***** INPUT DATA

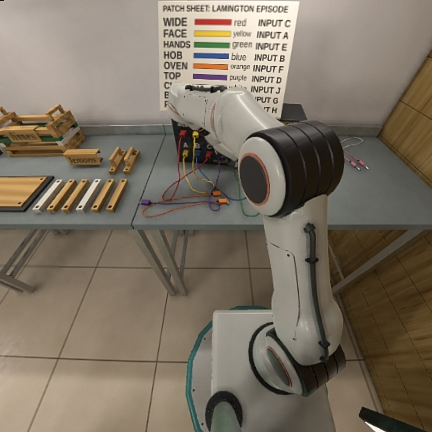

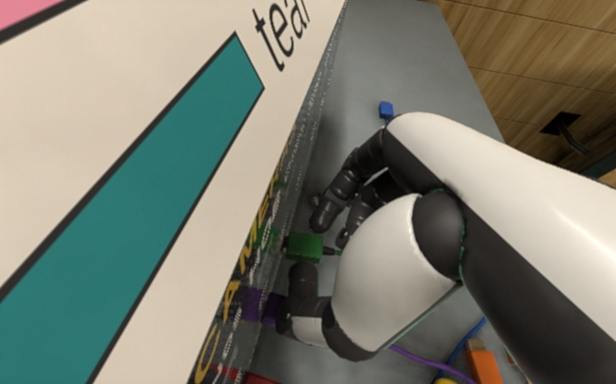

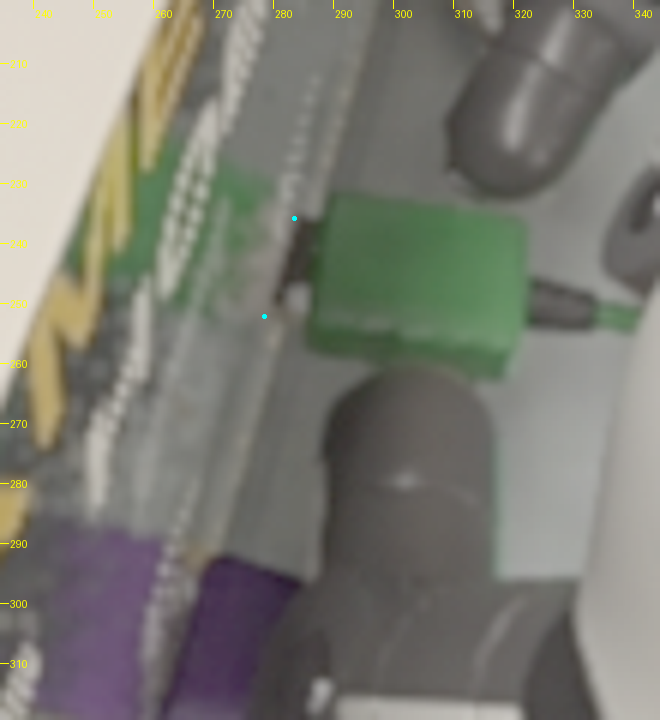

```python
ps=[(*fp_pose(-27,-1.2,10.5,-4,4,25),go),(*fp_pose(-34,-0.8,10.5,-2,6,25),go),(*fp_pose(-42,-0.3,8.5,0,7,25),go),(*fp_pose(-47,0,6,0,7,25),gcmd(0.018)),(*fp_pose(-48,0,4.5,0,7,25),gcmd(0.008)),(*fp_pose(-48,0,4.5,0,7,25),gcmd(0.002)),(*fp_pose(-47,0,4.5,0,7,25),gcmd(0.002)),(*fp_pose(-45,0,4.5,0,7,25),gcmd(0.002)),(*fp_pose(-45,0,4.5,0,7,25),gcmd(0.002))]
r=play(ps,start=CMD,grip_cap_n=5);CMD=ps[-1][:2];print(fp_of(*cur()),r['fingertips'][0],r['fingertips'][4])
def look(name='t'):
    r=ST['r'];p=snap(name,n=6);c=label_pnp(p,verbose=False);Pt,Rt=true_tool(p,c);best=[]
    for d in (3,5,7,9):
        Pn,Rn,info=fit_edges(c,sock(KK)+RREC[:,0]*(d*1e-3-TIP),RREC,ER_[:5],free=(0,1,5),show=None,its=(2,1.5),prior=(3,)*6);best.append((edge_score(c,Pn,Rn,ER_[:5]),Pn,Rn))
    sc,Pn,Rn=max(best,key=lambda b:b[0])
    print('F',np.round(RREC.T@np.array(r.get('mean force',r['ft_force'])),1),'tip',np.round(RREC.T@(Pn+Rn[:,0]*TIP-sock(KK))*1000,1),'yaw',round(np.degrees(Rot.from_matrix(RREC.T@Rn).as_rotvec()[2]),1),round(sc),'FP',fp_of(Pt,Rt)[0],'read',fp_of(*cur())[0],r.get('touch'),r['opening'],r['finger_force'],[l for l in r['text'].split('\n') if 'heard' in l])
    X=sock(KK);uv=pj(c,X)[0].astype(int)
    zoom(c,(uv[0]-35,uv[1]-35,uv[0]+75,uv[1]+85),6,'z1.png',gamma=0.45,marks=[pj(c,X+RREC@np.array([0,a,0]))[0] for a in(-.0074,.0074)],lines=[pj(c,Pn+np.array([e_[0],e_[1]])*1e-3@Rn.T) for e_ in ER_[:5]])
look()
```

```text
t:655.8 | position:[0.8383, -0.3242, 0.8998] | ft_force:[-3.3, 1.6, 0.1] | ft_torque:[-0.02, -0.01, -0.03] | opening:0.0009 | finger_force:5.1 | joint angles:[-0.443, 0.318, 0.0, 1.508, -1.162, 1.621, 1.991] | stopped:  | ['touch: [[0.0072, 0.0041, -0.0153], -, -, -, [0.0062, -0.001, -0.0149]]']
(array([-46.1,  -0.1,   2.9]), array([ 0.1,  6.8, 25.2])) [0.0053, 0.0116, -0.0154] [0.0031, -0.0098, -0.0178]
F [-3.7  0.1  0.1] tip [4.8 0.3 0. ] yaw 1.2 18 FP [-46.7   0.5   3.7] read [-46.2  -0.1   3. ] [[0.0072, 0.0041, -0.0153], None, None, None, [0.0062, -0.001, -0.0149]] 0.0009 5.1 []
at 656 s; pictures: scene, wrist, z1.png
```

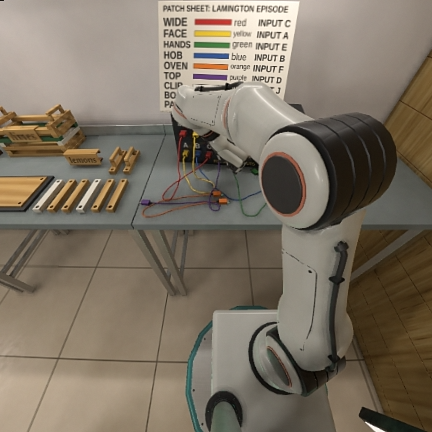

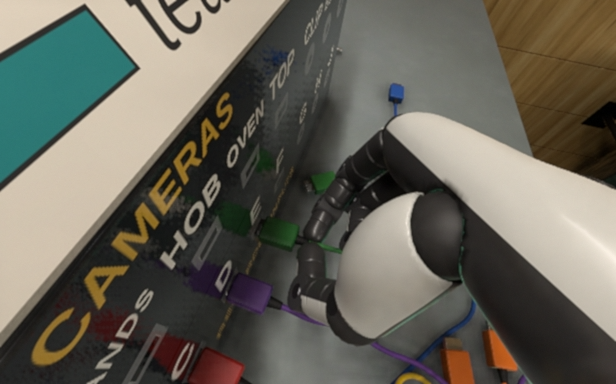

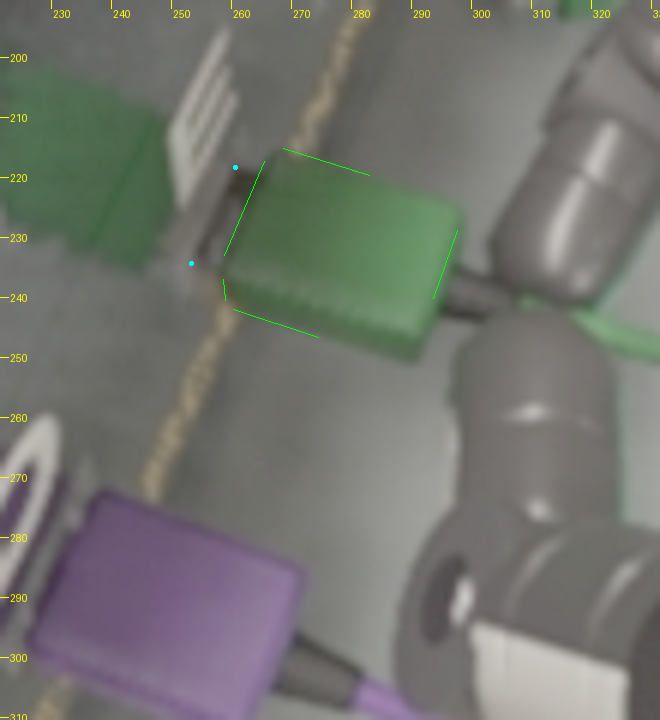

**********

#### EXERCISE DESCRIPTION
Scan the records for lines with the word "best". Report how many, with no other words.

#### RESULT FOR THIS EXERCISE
3